Feeding dataset into strawberry field

I am trying implement a binary classifier with strawberryfield following the link https://strawberryfields.ai/photonics/demos/run_state_learner.html
My query is how can I feed my dataset features into this model. I am having a dataset containing 2D features. please suggest.


Hi @Satanik_Mitra!

Right, this demo focuses on training for state preparation and is more of an optimization task than an ML task, which has input data and a prediction.

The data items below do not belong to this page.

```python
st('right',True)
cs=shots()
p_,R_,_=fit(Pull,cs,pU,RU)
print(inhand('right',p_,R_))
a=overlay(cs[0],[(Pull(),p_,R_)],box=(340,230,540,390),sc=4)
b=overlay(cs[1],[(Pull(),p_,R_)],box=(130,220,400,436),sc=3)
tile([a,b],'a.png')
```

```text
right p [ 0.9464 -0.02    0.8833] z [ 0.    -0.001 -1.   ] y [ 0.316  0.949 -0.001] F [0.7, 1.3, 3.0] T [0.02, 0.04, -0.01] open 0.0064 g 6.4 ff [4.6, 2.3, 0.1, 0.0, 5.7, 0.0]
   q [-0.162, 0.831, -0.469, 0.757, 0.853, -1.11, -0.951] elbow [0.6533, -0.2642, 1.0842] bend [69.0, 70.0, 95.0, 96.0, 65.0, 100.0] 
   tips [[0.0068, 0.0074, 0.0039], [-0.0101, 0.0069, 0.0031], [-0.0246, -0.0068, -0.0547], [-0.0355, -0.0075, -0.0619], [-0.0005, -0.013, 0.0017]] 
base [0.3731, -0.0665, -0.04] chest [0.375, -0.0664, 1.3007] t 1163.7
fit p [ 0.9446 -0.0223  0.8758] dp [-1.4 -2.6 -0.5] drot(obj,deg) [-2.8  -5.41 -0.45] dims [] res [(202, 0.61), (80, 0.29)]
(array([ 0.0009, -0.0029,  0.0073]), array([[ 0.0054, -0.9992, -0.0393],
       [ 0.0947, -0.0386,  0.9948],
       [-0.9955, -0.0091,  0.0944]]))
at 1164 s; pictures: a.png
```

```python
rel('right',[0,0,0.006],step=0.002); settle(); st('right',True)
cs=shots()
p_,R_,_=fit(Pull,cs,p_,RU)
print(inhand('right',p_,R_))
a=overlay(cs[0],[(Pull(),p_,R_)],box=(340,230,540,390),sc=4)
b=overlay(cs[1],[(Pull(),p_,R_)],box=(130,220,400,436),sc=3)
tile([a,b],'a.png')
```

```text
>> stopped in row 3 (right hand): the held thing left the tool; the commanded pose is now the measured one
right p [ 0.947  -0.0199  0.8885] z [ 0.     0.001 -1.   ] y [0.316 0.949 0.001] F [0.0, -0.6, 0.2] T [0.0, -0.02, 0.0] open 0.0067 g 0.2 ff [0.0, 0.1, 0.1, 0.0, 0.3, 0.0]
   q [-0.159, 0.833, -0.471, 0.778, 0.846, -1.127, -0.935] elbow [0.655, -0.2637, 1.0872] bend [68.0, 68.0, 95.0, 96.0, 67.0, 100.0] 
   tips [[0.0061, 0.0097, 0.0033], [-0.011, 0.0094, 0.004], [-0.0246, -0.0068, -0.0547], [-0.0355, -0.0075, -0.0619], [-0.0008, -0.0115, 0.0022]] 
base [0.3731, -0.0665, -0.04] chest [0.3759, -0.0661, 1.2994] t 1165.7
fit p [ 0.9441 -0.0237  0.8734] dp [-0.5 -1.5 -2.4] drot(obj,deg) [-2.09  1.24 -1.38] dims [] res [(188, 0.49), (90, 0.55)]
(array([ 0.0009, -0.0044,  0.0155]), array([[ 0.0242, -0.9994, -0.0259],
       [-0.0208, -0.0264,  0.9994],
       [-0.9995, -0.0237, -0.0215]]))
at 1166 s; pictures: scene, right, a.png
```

However, it’s certainly possible to do binary classification in Strawberry Fields. One way to encode d-dimensional input data into d modes is to have a single gate act on each mode with a parameter set by one dimension of the input data. For example, you could encode 4-dimensional data (x0, x1, x2, x3) into 4 modes by placing a Dgate on each mode. The Dgate on the first mode would encode x0, and so forth.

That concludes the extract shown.